En cuanto Getulio hubo desaparecido Bernardo Aicardi quiso saber:
–¿De qué se trata?
–De «La Coruja». ¿Es que no la está viendo? La mismísima «Coruja» en carne y hueso; una mujer cuyo solo nombre asusta a los niños… ¡Y a muchos mayores!
–¿Y eso por qué?
–Porque es la única capaz de recolectar uno de los venenos más letales del mundo. Una solo gota acaba con cincuenta adultos y basta con que te roce para que no sobrevivas cinco minutos.
–¿Y de dónde lo extrae? ¿De la «mamba» o la «coral»…?
–¡Qué «mamba» ni qué «coral»! No se trata de ninguna serpiente sino de la bestia más mortífera que pulula por los pantanos: la rana dorada. Los laboratorios pagan su peso en oro porque se ha convertido en un producto básico a la hora de producir analgésicos.

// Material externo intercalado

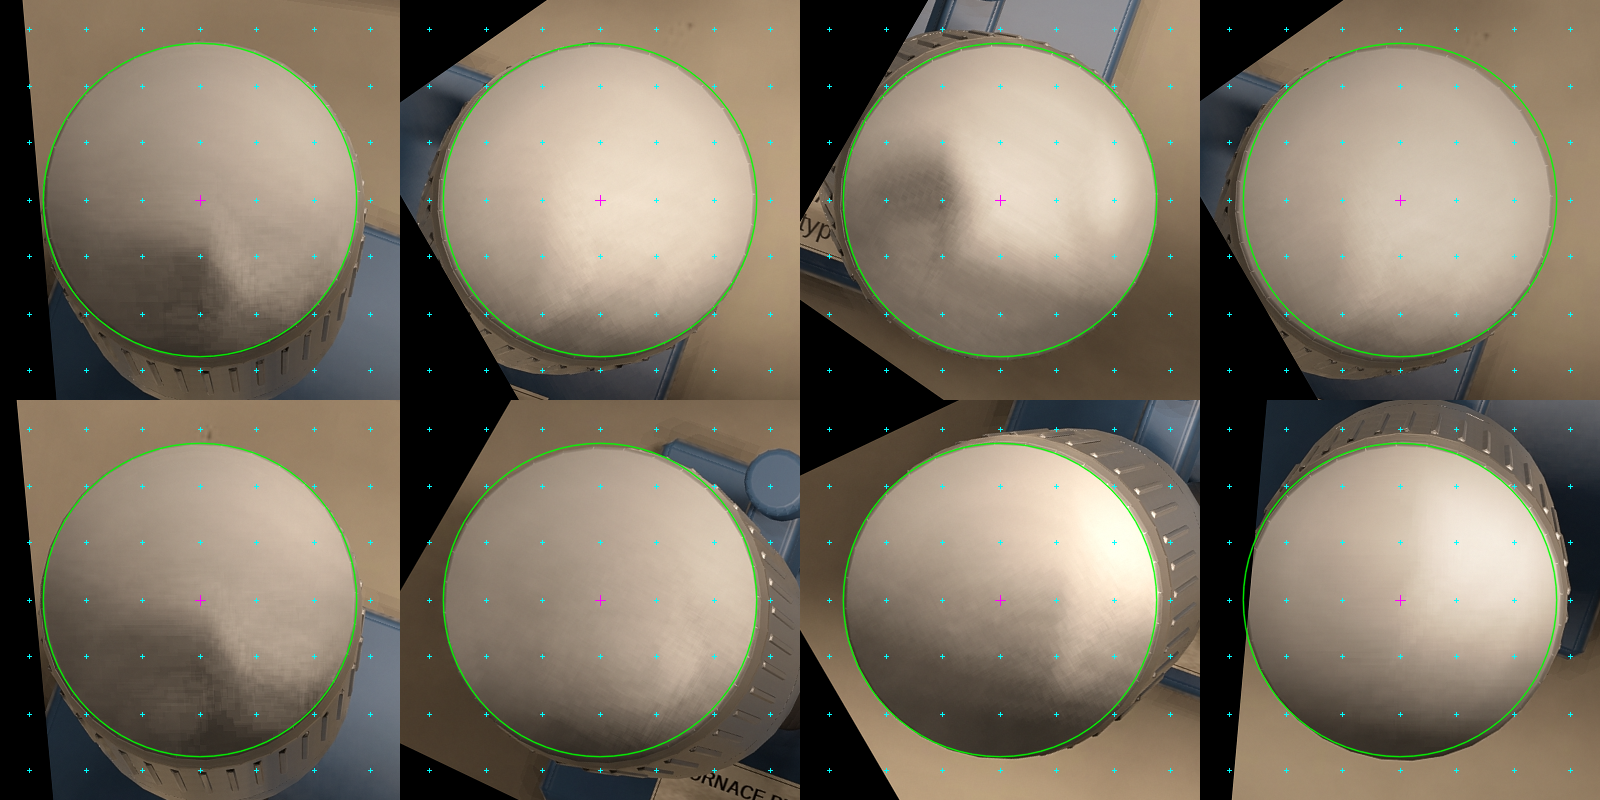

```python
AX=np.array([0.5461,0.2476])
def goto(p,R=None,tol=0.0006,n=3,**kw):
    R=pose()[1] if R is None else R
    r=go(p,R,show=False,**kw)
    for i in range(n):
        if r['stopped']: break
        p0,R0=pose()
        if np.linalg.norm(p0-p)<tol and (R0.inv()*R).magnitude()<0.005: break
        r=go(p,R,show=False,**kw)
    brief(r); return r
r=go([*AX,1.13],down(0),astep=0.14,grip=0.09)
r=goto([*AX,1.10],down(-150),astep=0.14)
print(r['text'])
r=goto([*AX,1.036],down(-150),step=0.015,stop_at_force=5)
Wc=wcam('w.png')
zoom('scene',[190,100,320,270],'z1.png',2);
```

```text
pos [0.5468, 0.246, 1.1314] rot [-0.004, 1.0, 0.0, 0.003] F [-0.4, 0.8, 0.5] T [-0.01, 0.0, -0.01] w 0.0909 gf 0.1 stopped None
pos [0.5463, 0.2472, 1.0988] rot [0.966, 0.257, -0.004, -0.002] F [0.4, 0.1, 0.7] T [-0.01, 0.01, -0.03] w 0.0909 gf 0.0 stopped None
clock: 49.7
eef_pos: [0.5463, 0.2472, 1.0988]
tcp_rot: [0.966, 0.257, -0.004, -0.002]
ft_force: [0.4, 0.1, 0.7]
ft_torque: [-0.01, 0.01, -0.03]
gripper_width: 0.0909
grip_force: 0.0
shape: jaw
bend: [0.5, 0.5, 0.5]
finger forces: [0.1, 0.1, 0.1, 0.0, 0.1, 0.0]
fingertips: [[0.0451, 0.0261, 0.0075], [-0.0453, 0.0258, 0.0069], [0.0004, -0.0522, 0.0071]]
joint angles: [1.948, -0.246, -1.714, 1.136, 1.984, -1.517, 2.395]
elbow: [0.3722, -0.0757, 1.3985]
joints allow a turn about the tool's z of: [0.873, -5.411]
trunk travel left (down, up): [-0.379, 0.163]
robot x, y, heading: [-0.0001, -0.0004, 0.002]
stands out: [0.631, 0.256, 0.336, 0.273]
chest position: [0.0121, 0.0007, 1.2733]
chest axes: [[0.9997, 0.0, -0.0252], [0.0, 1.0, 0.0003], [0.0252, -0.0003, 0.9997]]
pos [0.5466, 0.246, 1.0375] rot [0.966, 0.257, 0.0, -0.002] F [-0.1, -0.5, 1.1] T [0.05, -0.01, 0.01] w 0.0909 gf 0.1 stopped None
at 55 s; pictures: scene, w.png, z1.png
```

–¿Y no resultaría más sencillo criar esas ranas en cautividad? –intervino Violeta con lo que parecía una pregunta de innegable sentido común.
–Se ha intentado, pero en cuanto se las saca de su ambiente dejan de ser peligrosas. Por lo visto, aunque les ruego que no me hagan demasiado caso, su ponzoña se debe a que se alimentan de hormigas y de unos grillos diminutos que son los que generan las toxinas. Un médico me aseguró que ese veneno es como nicotina altamente concentrada.
–¿Acaso los grillos fuman?
–Supongo que únicamente los que fueran amigos de Fidel Castro o del Che Guevara pero en esos endemoniados pantanales ocurren tantas cosas increíbles que uno acaba por creérselo todo. ¿Sabía que el ochenta por ciento de los medicamentos proceden de plantas o animales amazónicos?
–No, pero lo que no entiendo es por qué a las ranas no les afecta ese veneno.
–Al parecer cuando son pequeñas no consiguen cazar demasiados grillos por lo que luego se van volviendo inmunes.
–En algún lugar he leído que algunos reyes de la Edad Media ingerían minúsculas porciones de arsénico con el fin de volverse inmunes.
–Pero calvos y estériles… –le hizo notar el sobrino de Monseñor Aicardi al que evidentemente todo aquello no le hacía la más mínima gracia.
–Calvos y estériles pero vivos.
–Pues no sé yo si vale la pena vivir calvo estéril y con el resto del cuerpo envenenado con arsénico… –hizo una larga pausa antes de añadir–. ¿Y cómo se las arregla esa mujer para recolectar el veneno sin que le afecte?
–Por lo que me contó una vez, atrapa las ranas con una especie de cazamariposas y las introduce en un recipiente de barro relleno de algodón que coloca al sol. Como la ponzoña se encuentra en su piel, en cuanto empiezan a sudar impregna el algodón. Por lo visto cada una produce tres sudoraciones antes de morir deshidratada.